Un projet de cyberdéfense a été mis en place pour aider le Maroc à mieux identifier les risques. Au-delà de la dimension sécuritaire, les relations entre le Maroc et cette force militaire s'étendent également au domaine de la recherche scientifique. C'est ainsi qu'un projet de stockage de l'hydrogène pour exploiter le vent du Sahara a été mis en place. Parallèlement, les deux partenaires planchent sur un projet permettant le stockage de l'électricité. Si le Maroc jouit d’un statut privilégié au sein de l’OTAN, son adhésion au Traité de l’Atlantique Nord n’est pas à l’ordre du jour. Car, ce pacte, signé à Washington en avril 1949, stipule dans son article 10 que seuls les Etats européens peuvent devenir membres de l’Organisation. A noter que le Dialogue méditerranéen devra célébrer son 20e anniversaire en 2014. Ce sera l’occasion de dresser le bilan de deux décennies de coopération entre l’OTAN et ses 6 pays partenaires, à savoir le Maroc, la Mauritanie, la Jordanie, la Tunisie, l’Algérie et Israël.

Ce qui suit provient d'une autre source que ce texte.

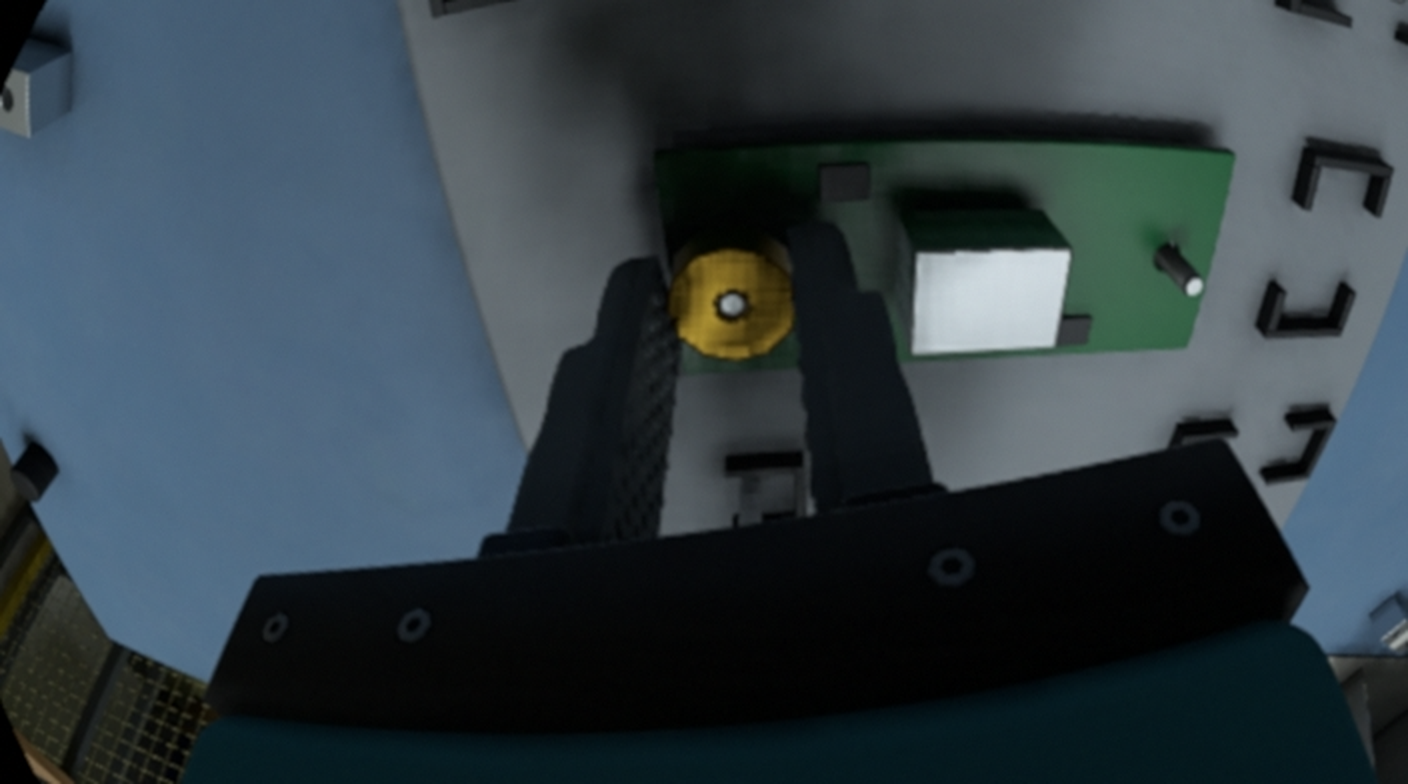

Sahara: Un litige bilatéral, selon l’OTAN

L'OTAN ne prévoit pas d'intervenir dans le conflit du Sahara. Car, «il s'agit d'un litige bilatéral entre le Maroc et l'Algérie», a souligné Oana Lungescu, porte-parole de l'OTAN. Elle estime que c’est de la "cuisine interne". Il n’empêche que le dossier du Sahara marocain préoccupe l’OTAN qui le suit avec «inquiétude».

H. B.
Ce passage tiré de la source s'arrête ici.